- Born: 1703
- Died: 26 November 1799 (aged 95–96) London
- Allegiance: Great Britain
- Branch: British Army
- Rank: General

= George Morrison (British Army officer) =

British Army general

General George Morrison (1703 – 26 November 1799) was Quartermaster-General to the Forces.

==Military career==
Morrison joined the British Army as a gunner in 1722. He was involved in suppressing the Jacobite rising of 1745 and as a result was sent to Royal Military Academy, Woolwich as an Officer Cadet.

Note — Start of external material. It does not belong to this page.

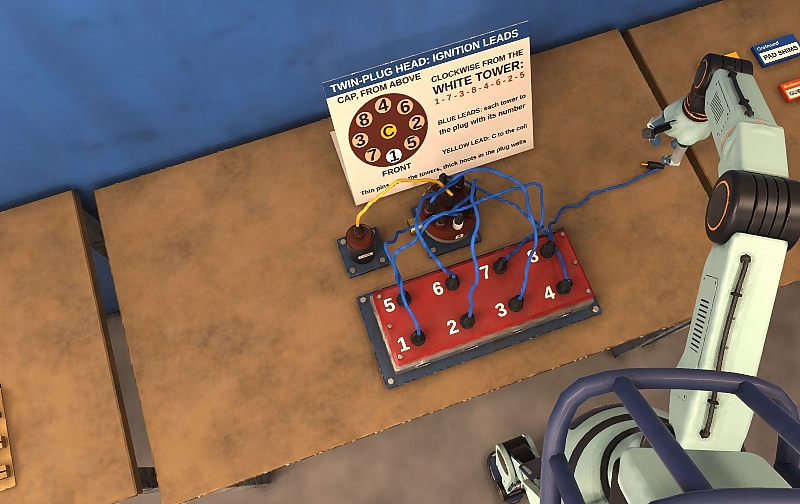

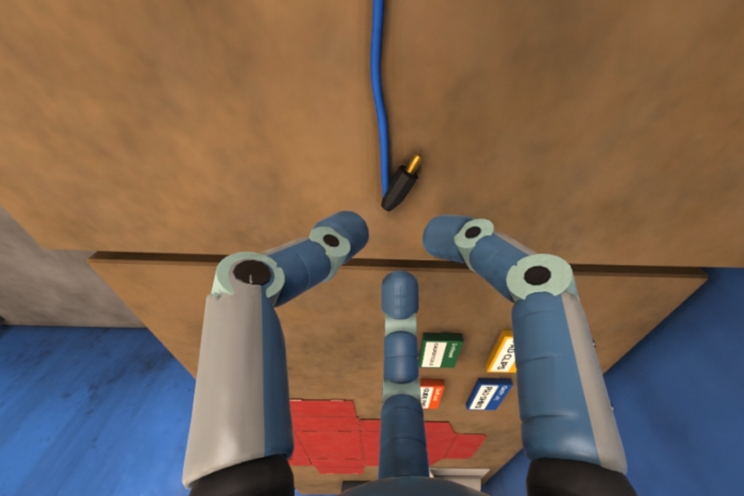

Morrison led the construction of a series of roads in Scotland on the orders of Field Marshal George Wade. In 1757 he was commissioned as a Captain-Lieutenant and in 1758 he served in the Seven Years' War in which he led the destruction of a number of forts in France.

In 1763 he was appointed Quartermaster-General to the Forces, although this was not gazetted until 1773, From 1779 to 1782 he was Colonel of the short-lived 75th Regiment of Foot (Prince of Wales's Regiment). In 1782 he was made Colonel of the 17th (Leicestershire) Regiment of Foot and in 1792 was made Colonel of the King's Own Royal Regiment (Lancaster), a command he held until his death.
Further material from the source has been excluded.